Brits holidaying in Mallorca and Ibiza will have to pay DOUBLE the tourist tax from today

To add to holidaymakers' woes, the overall charge for a stay on the holiday islands will also see VAT added at ten per cent after Madrid announced it wanted some of the proceeds.

The new rates for the increased tourist tax will apply from May 1 until October 31 for all those over the age of 16, then it is cut by 50 per cent for the low season.

This summer will also be the first time cruise ship passengers have to pay the charge, as part of the Balearic's bid to bring in millions of euros of extra income.

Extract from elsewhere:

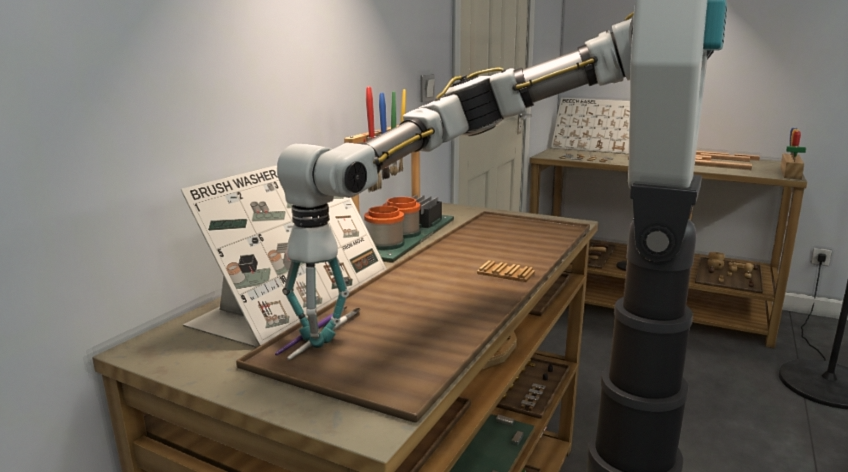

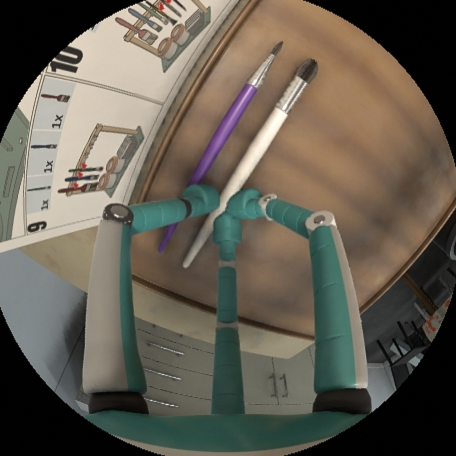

Total revenue of around €120 million is expected in 2018.

Hoteliers have already warned that the extra fee will make holidaymakers seek out bargains elsewhere, particularly with the resurgence of destinations such as Tunisia or Egypt.

They believe up to a million holidaymakers could be lost.

President of the Hotel Federation of Mallorca, Gabriel Llobera said: "Mallorca and the rest of the islands will lose competitiveness as a holiday destination with respect to Turkey, Egypt or Tunisia, which will devalue their currencies to be much more attractive for German and British tourism."

But the Balearic Government argues that the "sustainable tourism tax" only represents between 1.4 to 2.1 per cent of the daily expenditure of tourists visiting the islands.

They have written to both ABTA and Germany's equivalent, the DRV in defence of the charge, to explain how the money is being spent on issues like on upgrading sewage treatment and water plants.

A Balearic tourism department spokesperson said: "The number of visitors coming to the Balearic Islands continues to rise year after year and this generates greater environmental impacts.

"The revenues of the tax are primarily invested in environmental protection projects, in order to reduce these impacts and preserve our territory."

The doubling of the tourist tax from May 1 will mean guests staying in hotels, city hotels, five-star apartment hotels, five-star luxury and four-star superiors will pay €4 per day; those of four stars and three stars superior, €3; those of one, two and three stars, €2.

In rural hotels, it will be €2 per day; in hostels, hostels residences, pensions, inns, tourist camps and campsites, as well as shelters , it will be €2.

The tax decreases by 50 per cent on the ninth night of a holidaymaker's stay.

For the first time, the Government will also charge cruise ship passengers if they stop at a port in the Balearic Islands regardless of the berth time – up to now it was only charged after 12 hours.

The fee will be €2 and this alone is estimated to generate revenue of about €1.8 million.
The Balearic Government says the tax will still be "the lowest in Europe" compared to Brussels (average cost of €8), Florence (€5 ) and Amsterdam (€3).